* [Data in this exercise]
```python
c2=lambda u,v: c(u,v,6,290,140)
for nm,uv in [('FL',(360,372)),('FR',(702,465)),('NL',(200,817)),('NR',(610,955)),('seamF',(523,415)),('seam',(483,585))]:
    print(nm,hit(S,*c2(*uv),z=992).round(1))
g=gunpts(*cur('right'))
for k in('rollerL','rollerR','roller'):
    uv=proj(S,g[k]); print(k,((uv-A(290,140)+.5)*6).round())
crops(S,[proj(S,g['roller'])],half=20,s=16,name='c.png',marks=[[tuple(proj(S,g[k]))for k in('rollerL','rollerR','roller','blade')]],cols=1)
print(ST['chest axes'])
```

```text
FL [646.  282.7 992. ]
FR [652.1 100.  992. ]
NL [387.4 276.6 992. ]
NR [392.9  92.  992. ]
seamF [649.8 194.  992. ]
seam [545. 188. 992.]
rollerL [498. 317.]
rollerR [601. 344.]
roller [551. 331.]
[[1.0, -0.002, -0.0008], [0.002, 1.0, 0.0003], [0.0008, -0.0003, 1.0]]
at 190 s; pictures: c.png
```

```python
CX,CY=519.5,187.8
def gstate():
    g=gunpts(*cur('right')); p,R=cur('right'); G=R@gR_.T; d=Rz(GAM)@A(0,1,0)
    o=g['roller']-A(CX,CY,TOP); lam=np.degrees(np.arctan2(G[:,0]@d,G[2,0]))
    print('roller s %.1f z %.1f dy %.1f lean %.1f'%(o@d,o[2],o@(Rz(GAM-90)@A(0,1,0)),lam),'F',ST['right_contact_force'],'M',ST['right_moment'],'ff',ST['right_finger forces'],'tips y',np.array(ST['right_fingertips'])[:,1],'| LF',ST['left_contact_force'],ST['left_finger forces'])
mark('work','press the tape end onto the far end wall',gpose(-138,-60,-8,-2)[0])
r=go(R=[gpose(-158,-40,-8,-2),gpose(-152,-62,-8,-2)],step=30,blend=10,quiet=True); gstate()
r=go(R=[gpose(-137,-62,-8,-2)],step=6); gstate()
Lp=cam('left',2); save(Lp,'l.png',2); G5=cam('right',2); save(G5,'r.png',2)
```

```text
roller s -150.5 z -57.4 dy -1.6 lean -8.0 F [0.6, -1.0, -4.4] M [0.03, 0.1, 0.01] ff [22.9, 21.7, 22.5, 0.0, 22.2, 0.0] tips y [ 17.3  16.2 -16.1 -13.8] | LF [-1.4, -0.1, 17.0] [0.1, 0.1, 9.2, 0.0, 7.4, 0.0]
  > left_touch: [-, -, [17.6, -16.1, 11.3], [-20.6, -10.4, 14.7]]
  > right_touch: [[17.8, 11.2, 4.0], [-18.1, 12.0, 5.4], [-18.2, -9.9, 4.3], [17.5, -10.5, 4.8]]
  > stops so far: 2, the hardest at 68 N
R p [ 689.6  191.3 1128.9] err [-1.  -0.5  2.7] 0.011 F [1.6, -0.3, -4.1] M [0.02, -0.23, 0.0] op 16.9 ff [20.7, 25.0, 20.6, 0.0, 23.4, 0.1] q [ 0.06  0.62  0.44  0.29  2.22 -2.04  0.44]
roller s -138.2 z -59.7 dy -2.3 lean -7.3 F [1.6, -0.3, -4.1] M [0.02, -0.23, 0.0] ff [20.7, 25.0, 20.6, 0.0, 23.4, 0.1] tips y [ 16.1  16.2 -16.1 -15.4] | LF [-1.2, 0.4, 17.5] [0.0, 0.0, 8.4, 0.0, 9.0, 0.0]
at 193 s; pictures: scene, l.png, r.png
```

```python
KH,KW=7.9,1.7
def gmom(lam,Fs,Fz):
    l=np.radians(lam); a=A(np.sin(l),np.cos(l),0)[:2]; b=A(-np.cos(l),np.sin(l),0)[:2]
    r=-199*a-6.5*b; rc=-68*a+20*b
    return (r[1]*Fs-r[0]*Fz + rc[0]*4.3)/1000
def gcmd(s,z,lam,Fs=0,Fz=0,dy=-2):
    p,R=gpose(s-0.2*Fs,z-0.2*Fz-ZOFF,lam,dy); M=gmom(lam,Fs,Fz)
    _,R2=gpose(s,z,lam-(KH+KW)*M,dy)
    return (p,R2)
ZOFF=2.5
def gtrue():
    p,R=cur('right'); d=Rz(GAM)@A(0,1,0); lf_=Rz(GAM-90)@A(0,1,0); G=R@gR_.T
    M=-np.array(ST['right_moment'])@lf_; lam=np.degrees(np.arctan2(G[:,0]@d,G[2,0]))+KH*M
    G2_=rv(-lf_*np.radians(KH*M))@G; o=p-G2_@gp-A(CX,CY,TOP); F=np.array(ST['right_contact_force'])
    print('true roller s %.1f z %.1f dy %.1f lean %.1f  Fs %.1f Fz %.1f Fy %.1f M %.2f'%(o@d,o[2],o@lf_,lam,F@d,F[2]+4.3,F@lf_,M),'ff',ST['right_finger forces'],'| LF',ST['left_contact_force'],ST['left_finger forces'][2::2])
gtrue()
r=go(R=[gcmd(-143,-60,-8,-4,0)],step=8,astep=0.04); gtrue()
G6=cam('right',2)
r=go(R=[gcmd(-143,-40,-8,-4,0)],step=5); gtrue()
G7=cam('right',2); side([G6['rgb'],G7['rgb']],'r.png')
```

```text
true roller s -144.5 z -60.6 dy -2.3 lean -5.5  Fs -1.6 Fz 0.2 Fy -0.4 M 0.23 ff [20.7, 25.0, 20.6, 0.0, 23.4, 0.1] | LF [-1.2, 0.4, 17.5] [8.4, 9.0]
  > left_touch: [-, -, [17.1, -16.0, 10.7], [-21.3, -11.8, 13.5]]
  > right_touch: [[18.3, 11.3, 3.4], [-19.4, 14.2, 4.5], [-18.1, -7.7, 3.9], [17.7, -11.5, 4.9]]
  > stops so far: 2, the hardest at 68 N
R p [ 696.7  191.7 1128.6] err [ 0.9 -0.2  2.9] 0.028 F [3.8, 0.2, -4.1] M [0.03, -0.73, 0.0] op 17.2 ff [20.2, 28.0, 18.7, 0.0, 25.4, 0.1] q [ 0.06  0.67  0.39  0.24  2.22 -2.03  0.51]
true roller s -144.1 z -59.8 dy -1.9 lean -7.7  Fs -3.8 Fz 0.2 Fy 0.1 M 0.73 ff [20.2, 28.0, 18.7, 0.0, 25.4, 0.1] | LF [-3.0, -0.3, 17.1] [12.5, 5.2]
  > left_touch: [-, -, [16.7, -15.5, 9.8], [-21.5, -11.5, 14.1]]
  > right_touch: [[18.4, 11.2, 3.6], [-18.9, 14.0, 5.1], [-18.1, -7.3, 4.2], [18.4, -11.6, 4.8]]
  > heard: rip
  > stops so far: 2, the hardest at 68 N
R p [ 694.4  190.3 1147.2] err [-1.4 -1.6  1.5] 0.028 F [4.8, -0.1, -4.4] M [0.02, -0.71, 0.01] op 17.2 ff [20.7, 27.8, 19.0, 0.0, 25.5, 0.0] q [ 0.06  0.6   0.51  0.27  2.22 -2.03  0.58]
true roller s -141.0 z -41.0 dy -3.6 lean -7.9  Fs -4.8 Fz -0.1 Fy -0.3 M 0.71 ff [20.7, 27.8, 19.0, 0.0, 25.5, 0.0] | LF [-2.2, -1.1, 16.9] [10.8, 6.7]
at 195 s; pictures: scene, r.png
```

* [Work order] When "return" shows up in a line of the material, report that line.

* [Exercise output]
    return (r[1]*Fs-r[0]*Fz + rc[0]*4.3)/1000
    return (p,R2)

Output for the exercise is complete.